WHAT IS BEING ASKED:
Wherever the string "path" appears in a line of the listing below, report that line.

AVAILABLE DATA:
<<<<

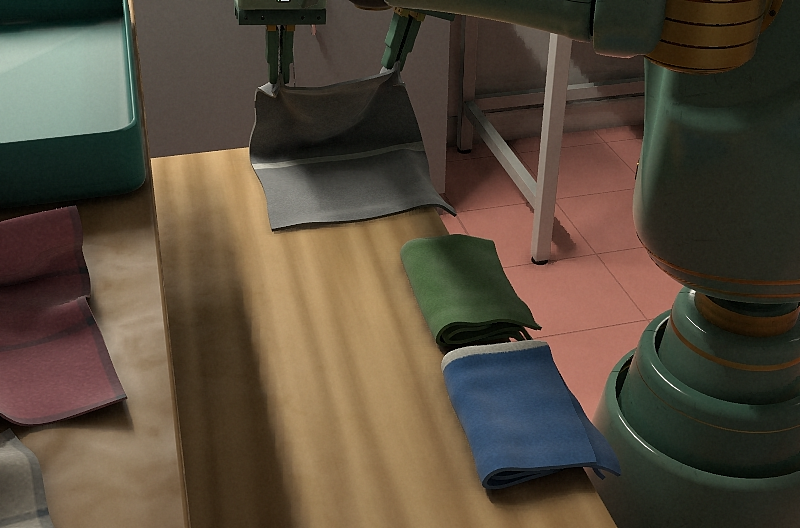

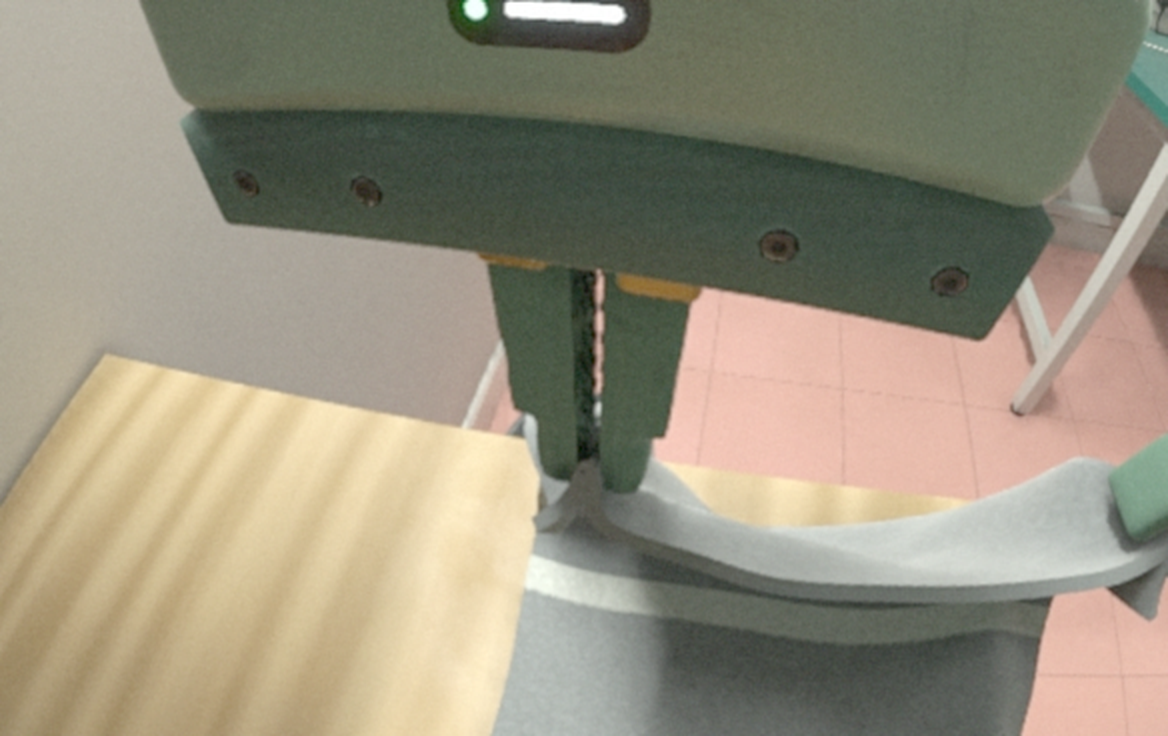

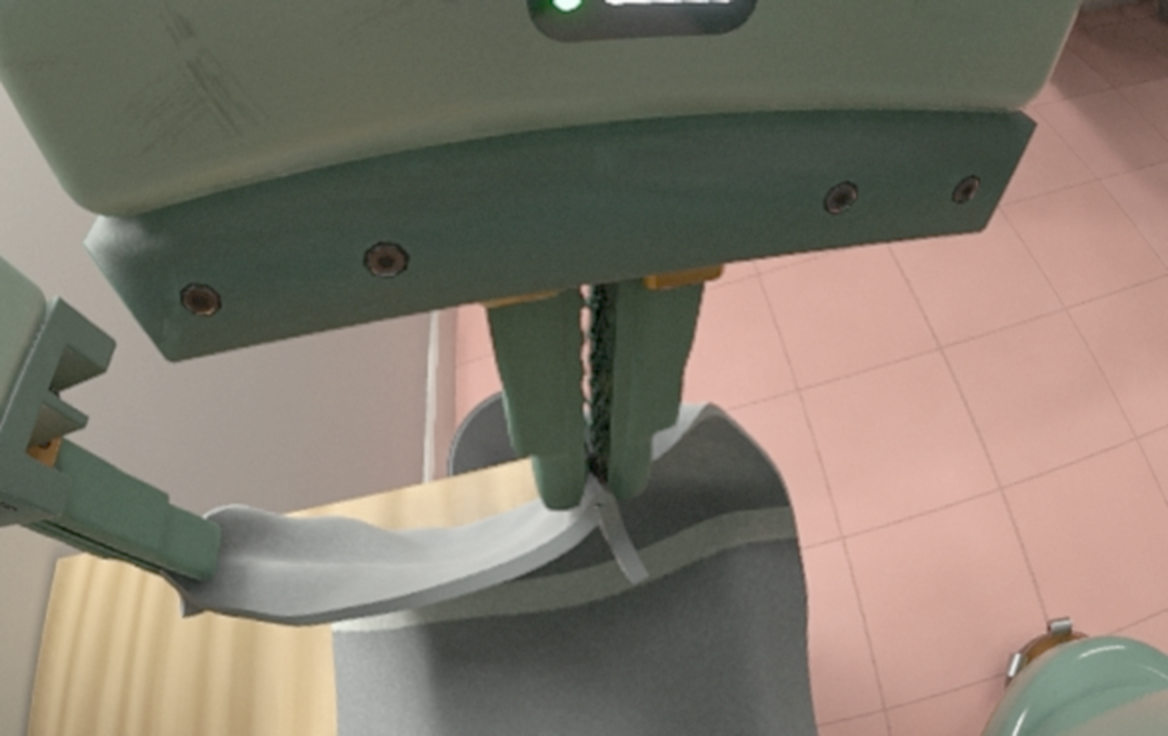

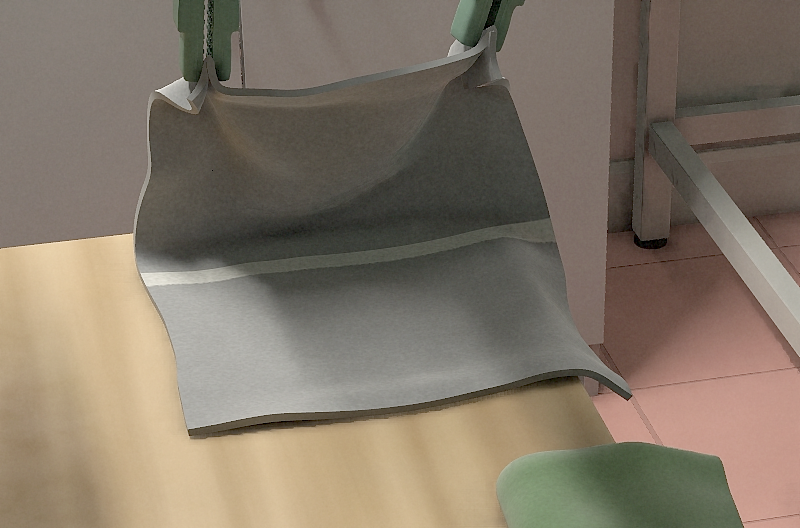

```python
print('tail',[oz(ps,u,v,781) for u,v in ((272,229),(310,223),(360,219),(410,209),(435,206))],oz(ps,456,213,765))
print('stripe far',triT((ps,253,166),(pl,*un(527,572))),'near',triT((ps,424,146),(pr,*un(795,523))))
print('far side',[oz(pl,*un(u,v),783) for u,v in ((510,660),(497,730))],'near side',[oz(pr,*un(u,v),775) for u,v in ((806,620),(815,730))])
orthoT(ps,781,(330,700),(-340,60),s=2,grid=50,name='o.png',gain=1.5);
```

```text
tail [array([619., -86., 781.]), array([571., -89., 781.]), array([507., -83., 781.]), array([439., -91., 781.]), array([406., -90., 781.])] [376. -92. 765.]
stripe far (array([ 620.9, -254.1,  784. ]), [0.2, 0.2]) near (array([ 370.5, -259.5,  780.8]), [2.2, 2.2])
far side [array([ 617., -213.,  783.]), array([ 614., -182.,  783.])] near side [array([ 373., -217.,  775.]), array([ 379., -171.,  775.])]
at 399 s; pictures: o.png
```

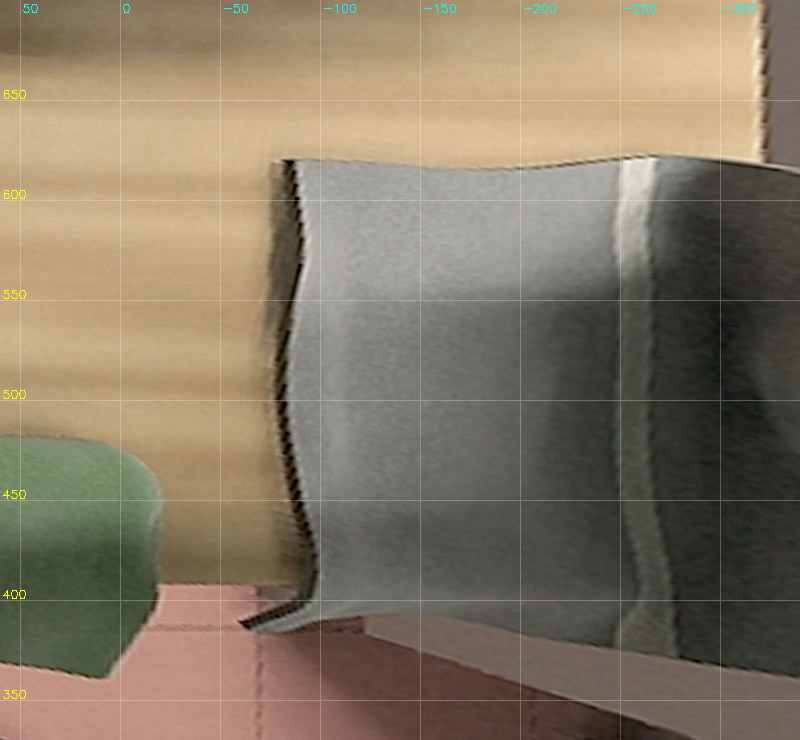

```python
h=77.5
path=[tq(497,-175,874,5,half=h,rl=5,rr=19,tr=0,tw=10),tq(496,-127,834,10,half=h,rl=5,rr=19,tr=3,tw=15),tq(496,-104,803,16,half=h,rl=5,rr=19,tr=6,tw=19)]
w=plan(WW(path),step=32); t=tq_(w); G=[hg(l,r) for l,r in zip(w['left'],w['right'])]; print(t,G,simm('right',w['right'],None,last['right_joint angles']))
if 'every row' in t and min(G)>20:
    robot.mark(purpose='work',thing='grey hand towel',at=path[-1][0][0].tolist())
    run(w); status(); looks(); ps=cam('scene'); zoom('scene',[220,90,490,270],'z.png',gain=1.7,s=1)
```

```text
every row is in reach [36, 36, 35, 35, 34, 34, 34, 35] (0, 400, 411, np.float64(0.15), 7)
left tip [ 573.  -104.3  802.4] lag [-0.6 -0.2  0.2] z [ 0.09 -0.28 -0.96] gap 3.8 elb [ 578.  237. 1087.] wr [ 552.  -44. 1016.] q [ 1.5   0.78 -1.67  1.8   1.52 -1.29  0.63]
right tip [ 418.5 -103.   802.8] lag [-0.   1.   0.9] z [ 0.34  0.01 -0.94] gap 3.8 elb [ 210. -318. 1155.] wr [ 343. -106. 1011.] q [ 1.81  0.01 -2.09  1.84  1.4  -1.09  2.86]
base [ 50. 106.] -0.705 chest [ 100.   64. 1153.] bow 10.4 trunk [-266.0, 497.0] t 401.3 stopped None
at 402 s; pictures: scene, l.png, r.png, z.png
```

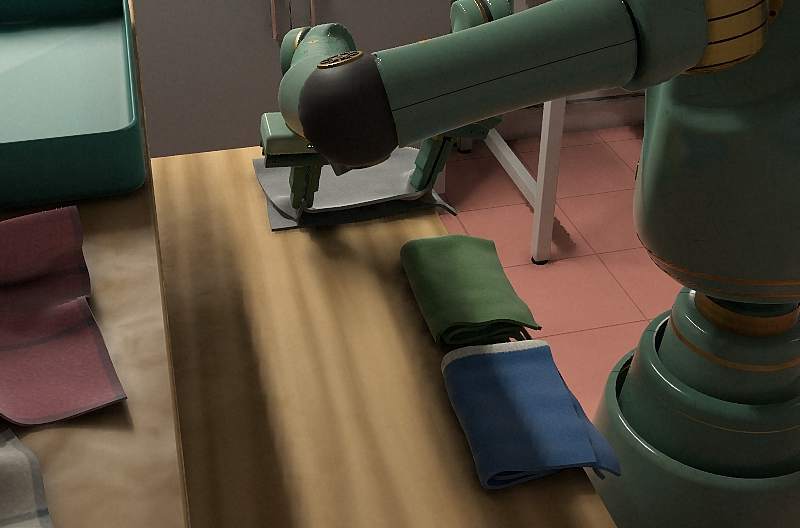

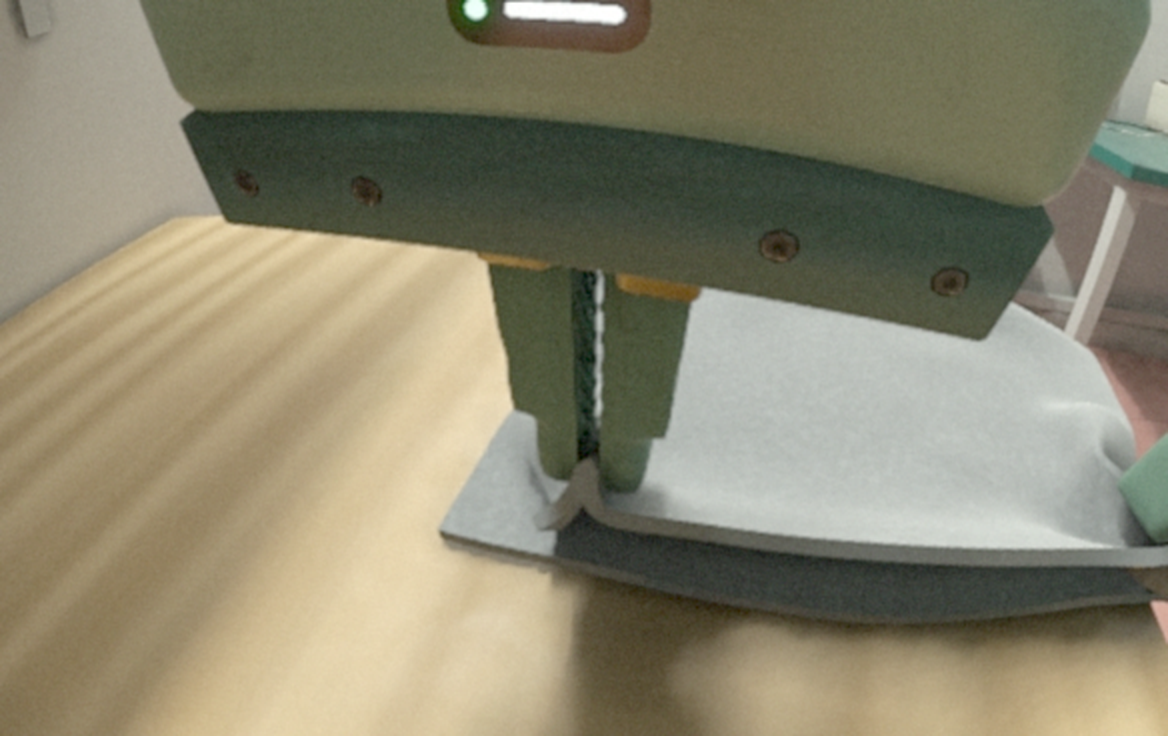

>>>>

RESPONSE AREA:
path=[tq(497,-175,874,5,half=h,rl=5,rr=19,tr=0,tw=10),tq(496,-127,834,10,half=h,rl=5,rr=19,tr=3,tw=15),tq(496,-104,803,16,half=h,rl=5,rr=19,tr=6,tw=19)]
w=plan(WW(path),step=32); t=tq_(w); G=[hg(l,r) for l,r in zip(w['left'],w['right'])]; print(t,G,simm('right',w['right'],None,last['right_joint angles']))
    robot.mark(purpose='work',thing='grey hand towel',at=path[-1][0][0].tolist())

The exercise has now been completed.